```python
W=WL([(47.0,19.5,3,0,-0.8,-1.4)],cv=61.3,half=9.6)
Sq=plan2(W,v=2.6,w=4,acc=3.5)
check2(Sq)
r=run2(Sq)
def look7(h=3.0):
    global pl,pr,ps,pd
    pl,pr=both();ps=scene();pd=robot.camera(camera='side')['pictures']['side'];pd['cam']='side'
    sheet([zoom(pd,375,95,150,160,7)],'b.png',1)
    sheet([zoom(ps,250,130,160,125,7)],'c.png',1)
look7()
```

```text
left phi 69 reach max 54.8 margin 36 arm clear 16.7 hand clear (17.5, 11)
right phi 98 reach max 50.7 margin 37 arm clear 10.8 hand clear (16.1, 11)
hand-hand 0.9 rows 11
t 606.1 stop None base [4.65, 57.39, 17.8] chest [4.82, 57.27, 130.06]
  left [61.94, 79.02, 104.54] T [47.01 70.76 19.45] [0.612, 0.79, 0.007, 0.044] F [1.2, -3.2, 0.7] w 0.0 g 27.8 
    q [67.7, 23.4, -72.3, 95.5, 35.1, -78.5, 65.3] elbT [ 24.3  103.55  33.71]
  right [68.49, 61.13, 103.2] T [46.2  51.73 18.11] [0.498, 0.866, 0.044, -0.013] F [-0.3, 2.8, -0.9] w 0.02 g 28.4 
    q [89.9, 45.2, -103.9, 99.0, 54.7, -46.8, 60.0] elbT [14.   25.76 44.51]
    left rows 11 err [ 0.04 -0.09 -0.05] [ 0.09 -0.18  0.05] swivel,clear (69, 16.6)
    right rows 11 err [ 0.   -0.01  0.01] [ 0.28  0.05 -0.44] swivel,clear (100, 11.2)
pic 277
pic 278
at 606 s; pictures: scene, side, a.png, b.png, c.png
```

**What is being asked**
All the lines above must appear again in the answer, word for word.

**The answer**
```python
W=WL([(47.0,19.5,3,0,-0.8,-1.4)],cv=61.3,half=9.6)
Sq=plan2(W,v=2.6,w=4,acc=3.5)
check2(Sq)
r=run2(Sq)
def look7(h=3.0):
    global pl,pr,ps,pd
    pl,pr=both();ps=scene();pd=robot.camera(camera='side')['pictures']['side'];pd['cam']='side'
    sheet([zoom(pd,375,95,150,160,7)],'b.png',1)
    sheet([zoom(ps,250,130,160,125,7)],'c.png',1)
look7()
```

```text
left phi 69 reach max 54.8 margin 36 arm clear 16.7 hand clear (17.5, 11)
right phi 98 reach max 50.7 margin 37 arm clear 10.8 hand clear (16.1, 11)
hand-hand 0.9 rows 11
t 606.1 stop None base [4.65, 57.39, 17.8] chest [4.82, 57.27, 130.06]
  left [61.94, 79.02, 104.54] T [47.01 70.76 19.45] [0.612, 0.79, 0.007, 0.044] F [1.2, -3.2, 0.7] w 0.0 g 27.8 
    q [67.7, 23.4, -72.3, 95.5, 35.1, -78.5, 65.3] elbT [ 24.3  103.55  33.71]
  right [68.49, 61.13, 103.2] T [46.2  51.73 18.11] [0.498, 0.866, 0.044, -0.013] F [-0.3, 2.8, -0.9] w 0.02 g 28.4 
    q [89.9, 45.2, -103.9, 99.0, 54.7, -46.8, 60.0] elbT [14.   25.76 44.51]
    left rows 11 err [ 0.04 -0.09 -0.05] [ 0.09 -0.18  0.05] swivel,clear (69, 16.6)
    right rows 11 err [ 0.   -0.01  0.01] [ 0.28  0.05 -0.44] swivel,clear (100, 11.2)
pic 277
pic 278
at 606 s; pictures: scene, side, a.png, b.png, c.png
```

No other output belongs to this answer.